Fazer os livros circularem e angariar cada vez mais leitores é também o princípio do projeto Ler é viver, do Instituto Gil Nogueira. As turmas do 1º ao 5º ano do ensino fundamental de 18 escolas estaduais de Belo Horizonte atendidas pelo programa recebem, no início de cada semestre, uma caixa com 50 obras da literatura infantil, parte de um acervo de 10 mil exemplares. Segundo a presidente da instituição, Patrícia Nogueira, são escolhidos colégios cujo Índice de Desenvolvimento da Educação Básica (Ideb) é baixo. Para permanecer, as escolas devem atingir uma meta e ter diretoria e professores bem envolvidos.

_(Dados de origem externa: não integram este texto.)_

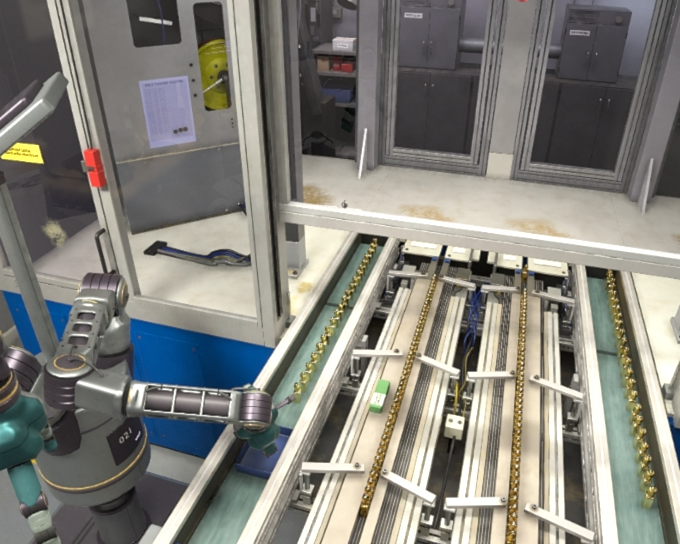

No fim do semestre, há uma premiação para reconhecer os alunos que mais leram. Ela é dividida em quatro categorias: ouro (acima de 40 livros), prata (25 a 39) e bronze (de oito a 24). Antes, uma equipe de avaliadores do instituto vai à escola para o teste: o estudante tem que contar a história ou responder a perguntas, para provar que realmente leu. Durante as atividades, além dos trabalhos desenvolvidos pelos professores, há ainda a visita de contadores de histórias uma vez por semana. “Melhorando a leitura, os meninos melhoram em tudo. Todos os dias recebemos ligações de escolas pedindo a implantação do projeto. Temos uma fila de instituições à espera. Os resultados são realmente muito bons”, afirma Patrícia.



O projeto, que foi destaque do Instituto HSBC Solidariedade no ano passado, parceiro do programa, pulou de 400 para mais de 5 mil alunos atendidos desde 2007. Diretora da Escola Estadual Olímpia Rezende Pereira, no Bairro Jardim América, na Região Oeste de BH, Silvana Pires de Carvalho relata a experiência, iniciada há cinco anos. “O entusiasmo dos alunos para ler é muito maior agora. Em 2007, o aluno vencedor leu 27 livros. No último ano foram 50. Quando se cria o hábito, sempre se quer mais, esse é o grande diferencial”, diz. “As condições desse estudante serão outras, com mais capacidade de produção de texto e potencial para desenvolver a aprendizagem de forma geral.”